In multiferroic BiMnO3, the ferroelectricity originates due to the presence of a lone pair of Bi at the A-site and persists up to the FE transition temperature of 425 K. Thus, large photovoltage can be expected in BYM as its ferroelectricity is similar to bismuth ferrite. Additionally, manganese (Mn) doping in the synthesized BYM ceramic can increase PV efficiency. In several perovskite ferroelectrics, Mn doping has reduced the bandgap and improved ferroelectricity.
In BYM, the hybridization of O-2p either with Mn-3d or Bi-6s or both can shift the valence band maxima to the upper side, leading to the reduction in the bandgap. Moreover, the existence of orbitals with energy levels higher than the valence band in the synthesized ceramics can provide several absorption edges.
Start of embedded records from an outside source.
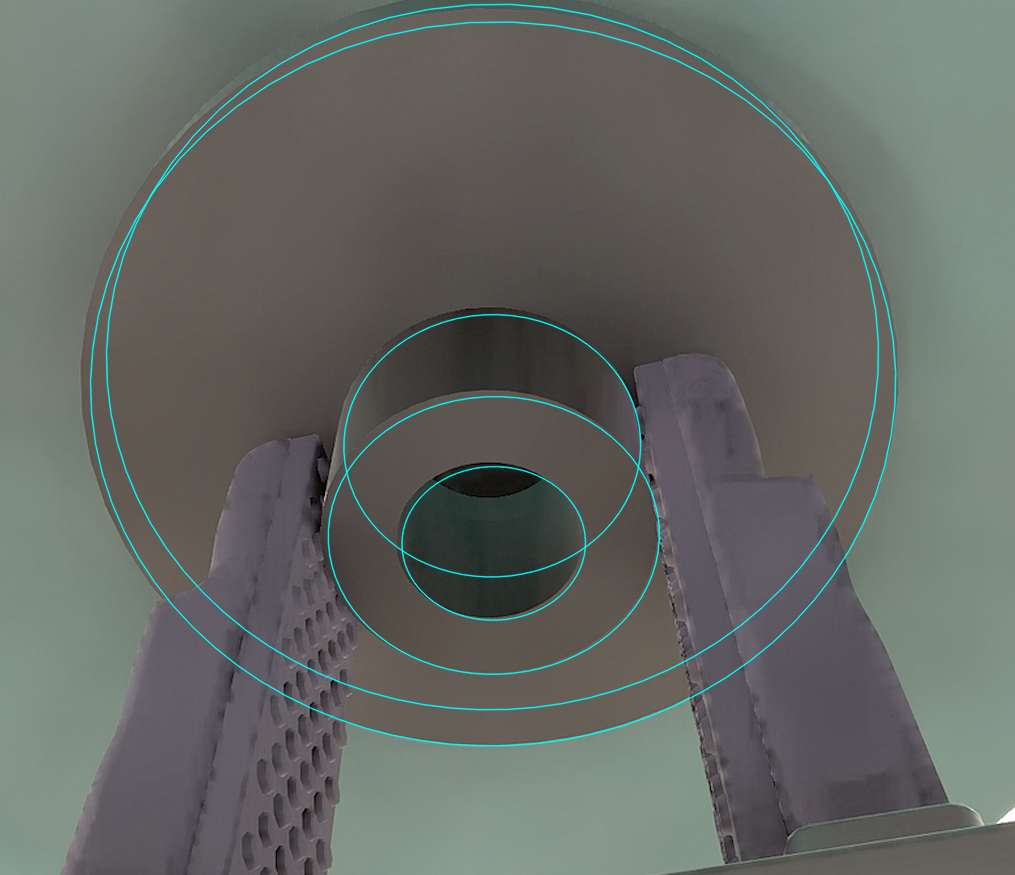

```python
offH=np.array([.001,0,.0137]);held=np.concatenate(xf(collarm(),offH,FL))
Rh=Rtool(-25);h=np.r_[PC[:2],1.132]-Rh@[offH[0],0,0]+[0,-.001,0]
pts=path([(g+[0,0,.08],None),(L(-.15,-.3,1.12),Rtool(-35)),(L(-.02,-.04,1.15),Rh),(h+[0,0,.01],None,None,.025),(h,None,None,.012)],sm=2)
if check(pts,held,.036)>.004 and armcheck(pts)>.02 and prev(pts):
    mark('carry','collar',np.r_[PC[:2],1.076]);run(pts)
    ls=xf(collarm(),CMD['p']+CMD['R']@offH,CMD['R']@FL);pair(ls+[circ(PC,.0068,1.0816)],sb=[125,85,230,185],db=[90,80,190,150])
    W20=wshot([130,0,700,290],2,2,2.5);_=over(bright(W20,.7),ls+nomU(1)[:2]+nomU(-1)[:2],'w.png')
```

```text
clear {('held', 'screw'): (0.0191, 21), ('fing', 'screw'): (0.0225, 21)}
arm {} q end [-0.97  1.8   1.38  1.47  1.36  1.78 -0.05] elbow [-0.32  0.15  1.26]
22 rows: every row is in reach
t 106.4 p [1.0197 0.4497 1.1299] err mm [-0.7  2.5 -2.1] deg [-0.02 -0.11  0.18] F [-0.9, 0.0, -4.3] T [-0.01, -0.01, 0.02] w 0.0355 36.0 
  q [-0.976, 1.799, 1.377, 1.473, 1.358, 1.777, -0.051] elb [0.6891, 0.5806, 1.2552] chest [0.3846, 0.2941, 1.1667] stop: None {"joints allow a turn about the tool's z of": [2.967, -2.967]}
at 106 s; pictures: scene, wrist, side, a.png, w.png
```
Thus, different concentrations of Y and Mn at the B site in the Bi-containing oxide fluorite system can potentially lead to the development of significantly efficient FEPV material.
The findings of this study demonstrated that the Mn doping enhanced the dielectric constant, leading to superior polarizability. Both grain boundary and grain resistances reduced significantly with the increasing Mn concentration and rising temperature, resulting in an enhanced charge carrier conductivity.
The bandgap in the BYM system was reduced successfully, with the lowest bandgap value of 1.76 eV observed at x=0.50, which is lower than the bandgap value of 1.92 eV in Mn-doped bismuth ferrite. The FE behavior in all samples was confirmed in the P-E hysteresis loops and enhanced polarization was observed in solid solutions with higher Mn concentrations.
To summarize, novel FE oxide materials such as BYM with sufficiently low band gaps could be used effectively for thermoelectric and solar cell applications.